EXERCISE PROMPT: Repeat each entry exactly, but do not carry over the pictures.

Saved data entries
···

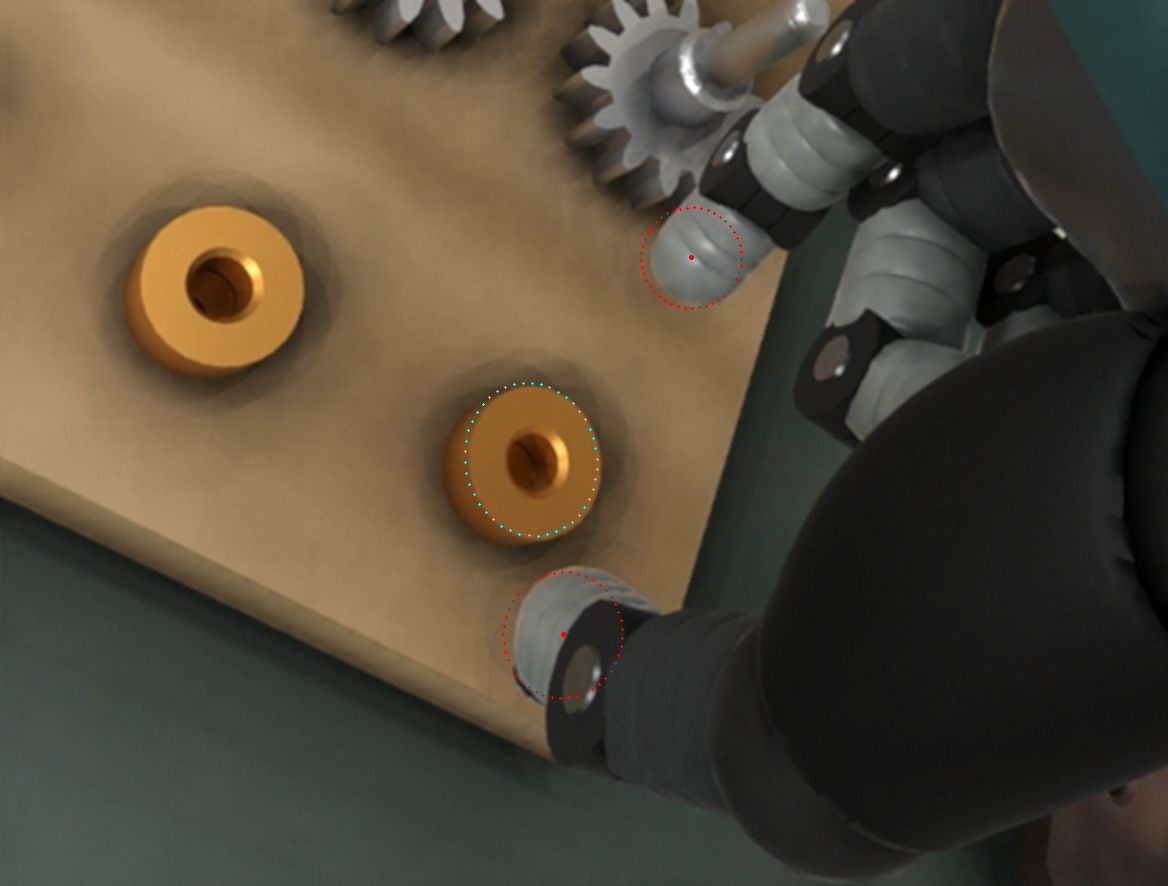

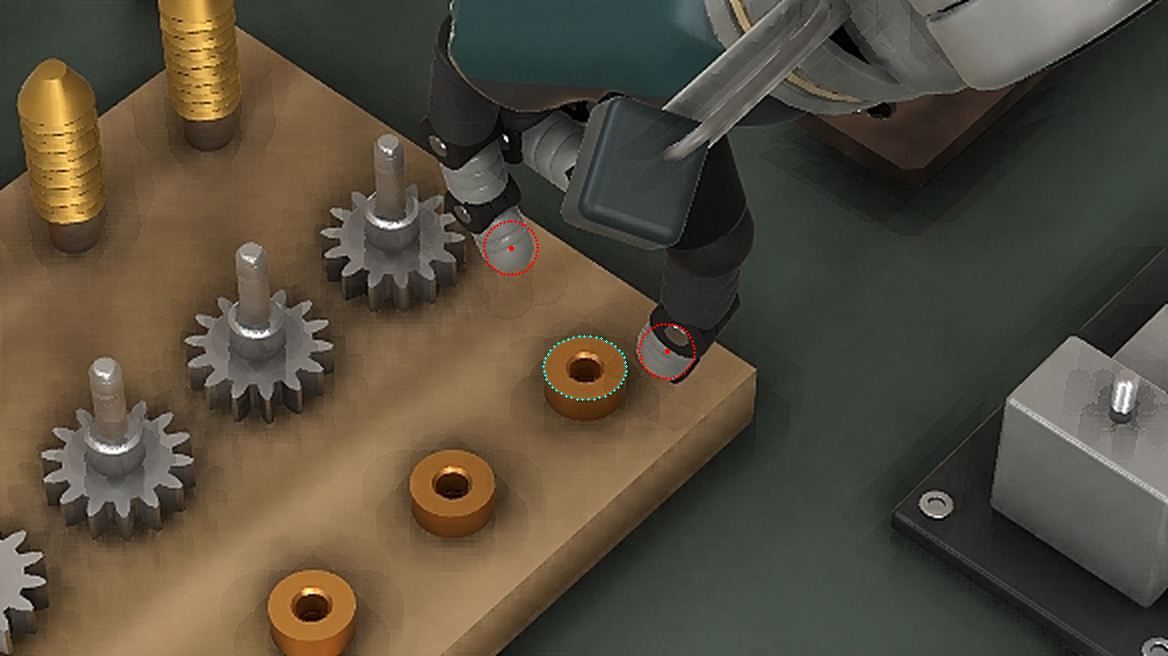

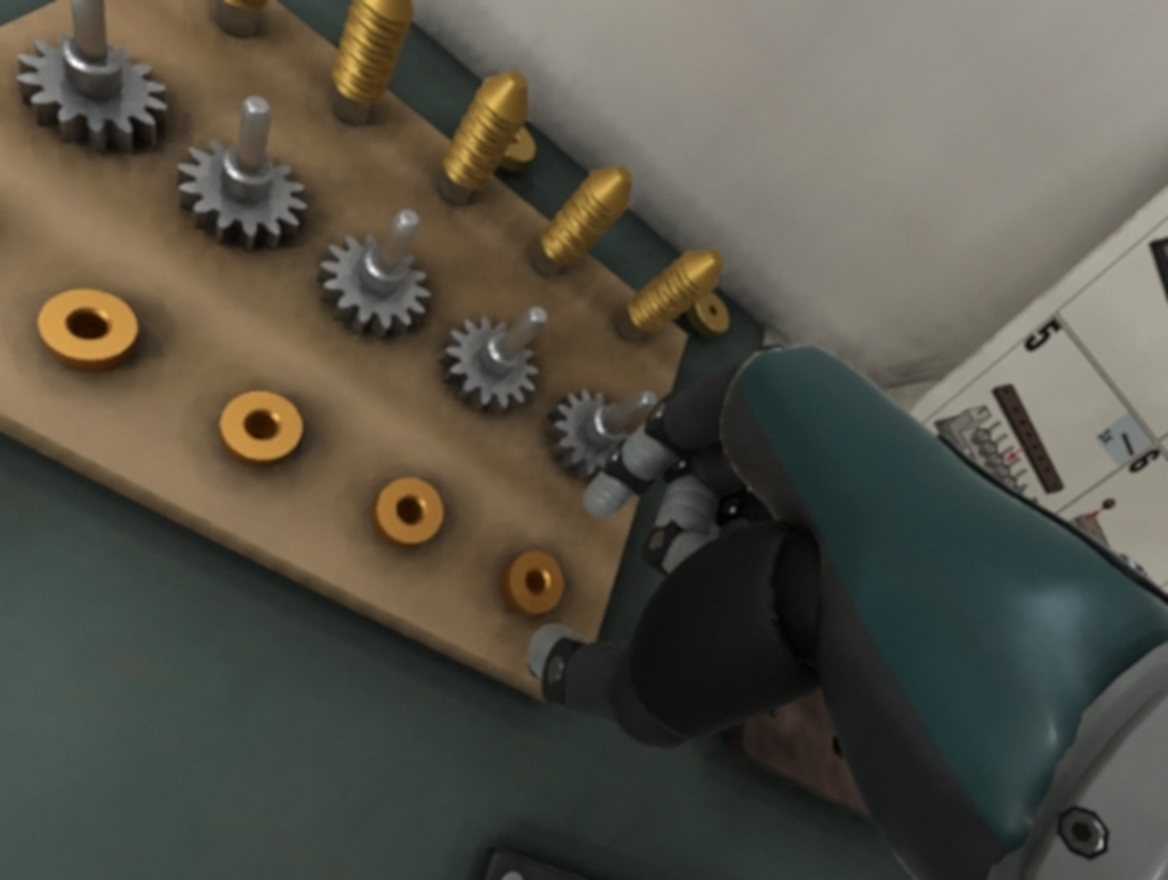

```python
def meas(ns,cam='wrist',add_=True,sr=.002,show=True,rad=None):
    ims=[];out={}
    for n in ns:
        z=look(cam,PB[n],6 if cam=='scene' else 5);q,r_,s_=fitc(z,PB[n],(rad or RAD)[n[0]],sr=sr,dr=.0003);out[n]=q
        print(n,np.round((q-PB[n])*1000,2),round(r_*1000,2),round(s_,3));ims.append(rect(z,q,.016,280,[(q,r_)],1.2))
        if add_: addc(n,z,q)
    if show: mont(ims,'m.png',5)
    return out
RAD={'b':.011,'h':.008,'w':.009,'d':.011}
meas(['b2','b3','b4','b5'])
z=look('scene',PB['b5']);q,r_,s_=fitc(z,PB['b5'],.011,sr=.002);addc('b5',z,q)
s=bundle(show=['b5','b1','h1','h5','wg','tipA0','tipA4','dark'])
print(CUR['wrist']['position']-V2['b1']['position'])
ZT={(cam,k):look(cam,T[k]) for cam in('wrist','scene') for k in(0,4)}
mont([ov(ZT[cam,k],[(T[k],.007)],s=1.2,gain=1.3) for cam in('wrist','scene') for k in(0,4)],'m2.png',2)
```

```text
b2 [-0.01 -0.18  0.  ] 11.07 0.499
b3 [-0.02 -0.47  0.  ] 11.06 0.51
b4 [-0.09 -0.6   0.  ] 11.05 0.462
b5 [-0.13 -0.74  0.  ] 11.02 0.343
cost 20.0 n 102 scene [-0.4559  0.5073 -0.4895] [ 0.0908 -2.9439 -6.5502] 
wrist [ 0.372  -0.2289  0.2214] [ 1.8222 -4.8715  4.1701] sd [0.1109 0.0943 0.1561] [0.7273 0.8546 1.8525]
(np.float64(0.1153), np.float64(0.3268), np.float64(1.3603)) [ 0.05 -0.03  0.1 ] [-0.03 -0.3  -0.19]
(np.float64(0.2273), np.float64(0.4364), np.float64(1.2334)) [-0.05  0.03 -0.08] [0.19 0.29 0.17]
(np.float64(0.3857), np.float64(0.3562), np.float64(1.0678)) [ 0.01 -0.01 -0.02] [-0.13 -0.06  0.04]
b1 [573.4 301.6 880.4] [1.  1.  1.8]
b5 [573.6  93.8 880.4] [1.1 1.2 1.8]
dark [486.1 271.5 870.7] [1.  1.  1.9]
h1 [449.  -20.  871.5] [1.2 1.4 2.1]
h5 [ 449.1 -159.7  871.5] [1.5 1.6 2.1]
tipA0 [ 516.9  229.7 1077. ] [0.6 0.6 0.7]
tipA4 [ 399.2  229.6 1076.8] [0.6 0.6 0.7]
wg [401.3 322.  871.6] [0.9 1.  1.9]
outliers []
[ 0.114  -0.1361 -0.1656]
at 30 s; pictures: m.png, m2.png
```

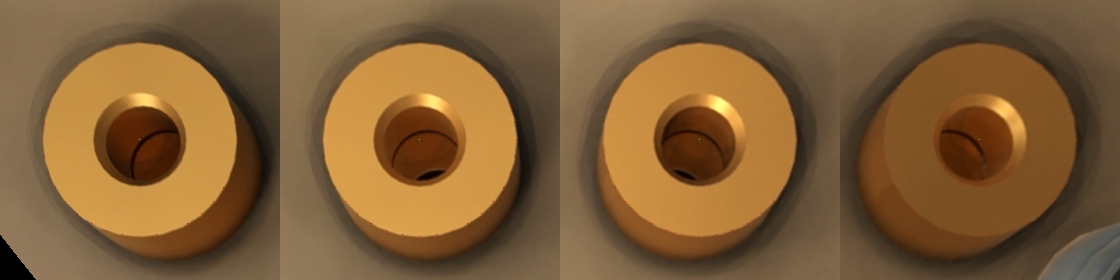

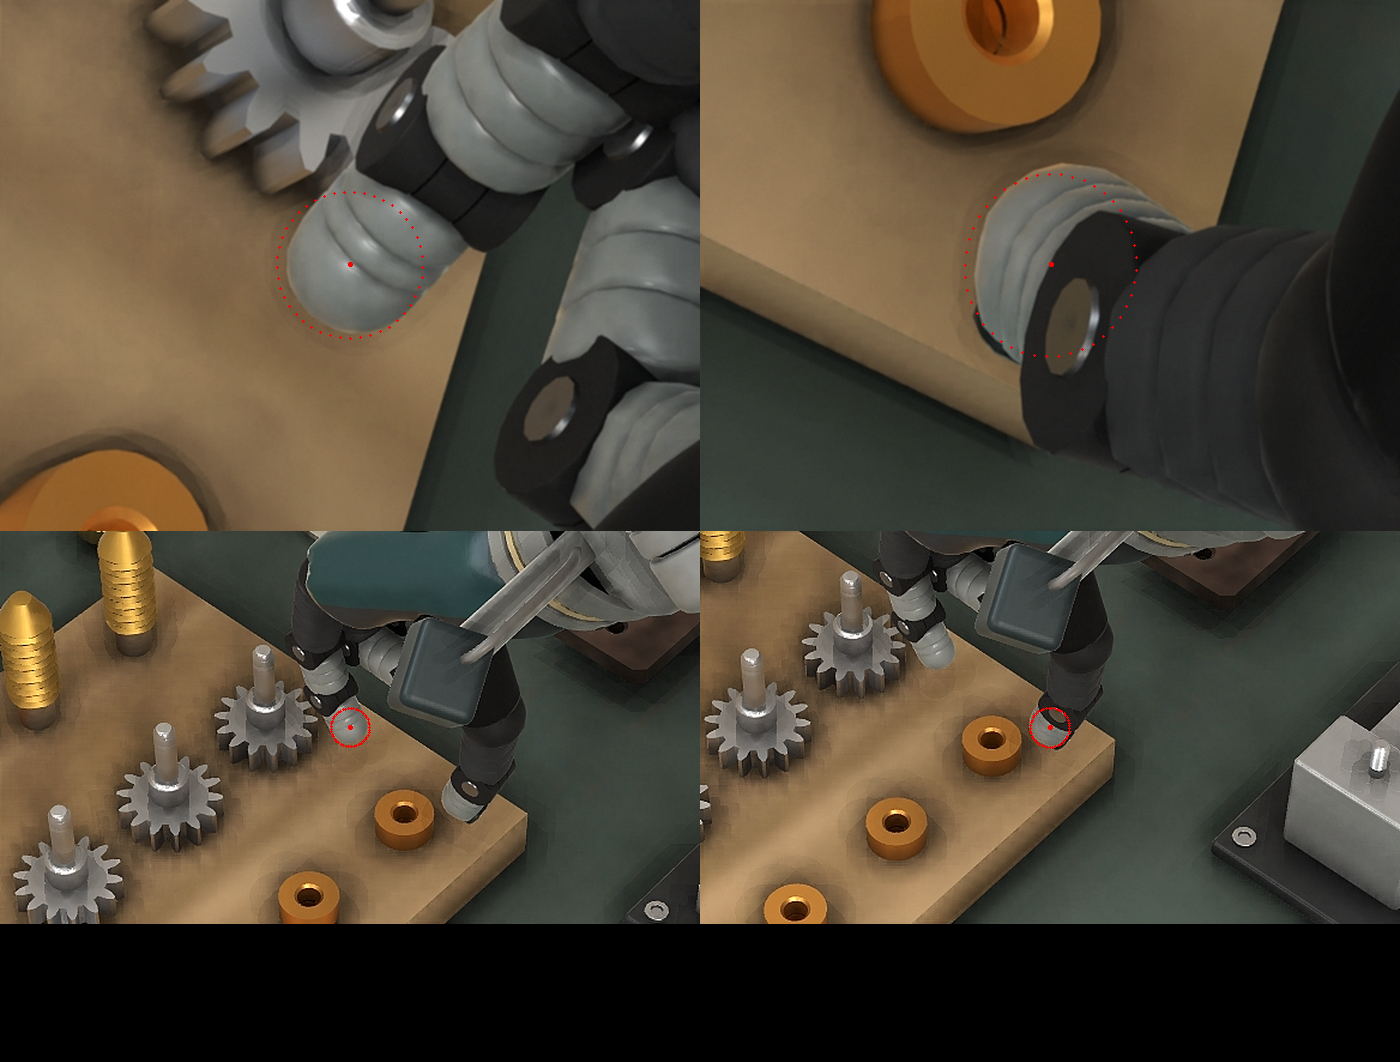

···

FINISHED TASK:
```python
def meas(ns,cam='wrist',add_=True,sr=.002,show=True,rad=None):
    ims=[];out={}
    for n in ns:
        z=look(cam,PB[n],6 if cam=='scene' else 5);q,r_,s_=fitc(z,PB[n],(rad or RAD)[n[0]],sr=sr,dr=.0003);out[n]=q
        print(n,np.round((q-PB[n])*1000,2),round(r_*1000,2),round(s_,3));ims.append(rect(z,q,.016,280,[(q,r_)],1.2))
        if add_: addc(n,z,q)
    if show: mont(ims,'m.png',5)
    return out
RAD={'b':.011,'h':.008,'w':.009,'d':.011}
meas(['b2','b3','b4','b5'])
z=look('scene',PB['b5']);q,r_,s_=fitc(z,PB['b5'],.011,sr=.002);addc('b5',z,q)
s=bundle(show=['b5','b1','h1','h5','wg','tipA0','tipA4','dark'])
print(CUR['wrist']['position']-V2['b1']['position'])
ZT={(cam,k):look(cam,T[k]) for cam in('wrist','scene') for k in(0,4)}
mont([ov(ZT[cam,k],[(T[k],.007)],s=1.2,gain=1.3) for cam in('wrist','scene') for k in(0,4)],'m2.png',2)
```

```text
b2 [-0.01 -0.18  0.  ] 11.07 0.499
b3 [-0.02 -0.47  0.  ] 11.06 0.51
b4 [-0.09 -0.6   0.  ] 11.05 0.462
b5 [-0.13 -0.74  0.  ] 11.02 0.343
cost 20.0 n 102 scene [-0.4559  0.5073 -0.4895] [ 0.0908 -2.9439 -6.5502] 
wrist [ 0.372  -0.2289  0.2214] [ 1.8222 -4.8715  4.1701] sd [0.1109 0.0943 0.1561] [0.7273 0.8546 1.8525]
(np.float64(0.1153), np.float64(0.3268), np.float64(1.3603)) [ 0.05 -0.03  0.1 ] [-0.03 -0.3  -0.19]
(np.float64(0.2273), np.float64(0.4364), np.float64(1.2334)) [-0.05  0.03 -0.08] [0.19 0.29 0.17]
(np.float64(0.3857), np.float64(0.3562), np.float64(1.0678)) [ 0.01 -0.01 -0.02] [-0.13 -0.06  0.04]
b1 [573.4 301.6 880.4] [1.  1.  1.8]
b5 [573.6  93.8 880.4] [1.1 1.2 1.8]
dark [486.1 271.5 870.7] [1.  1.  1.9]
h1 [449.  -20.  871.5] [1.2 1.4 2.1]
h5 [ 449.1 -159.7  871.5] [1.5 1.6 2.1]
tipA0 [ 516.9  229.7 1077. ] [0.6 0.6 0.7]
tipA4 [ 399.2  229.6 1076.8] [0.6 0.6 0.7]
wg [401.3 322.  871.6] [0.9 1.  1.9]
outliers []
[ 0.114  -0.1361 -0.1656]
at 30 s; pictures: m.png, m2.png
```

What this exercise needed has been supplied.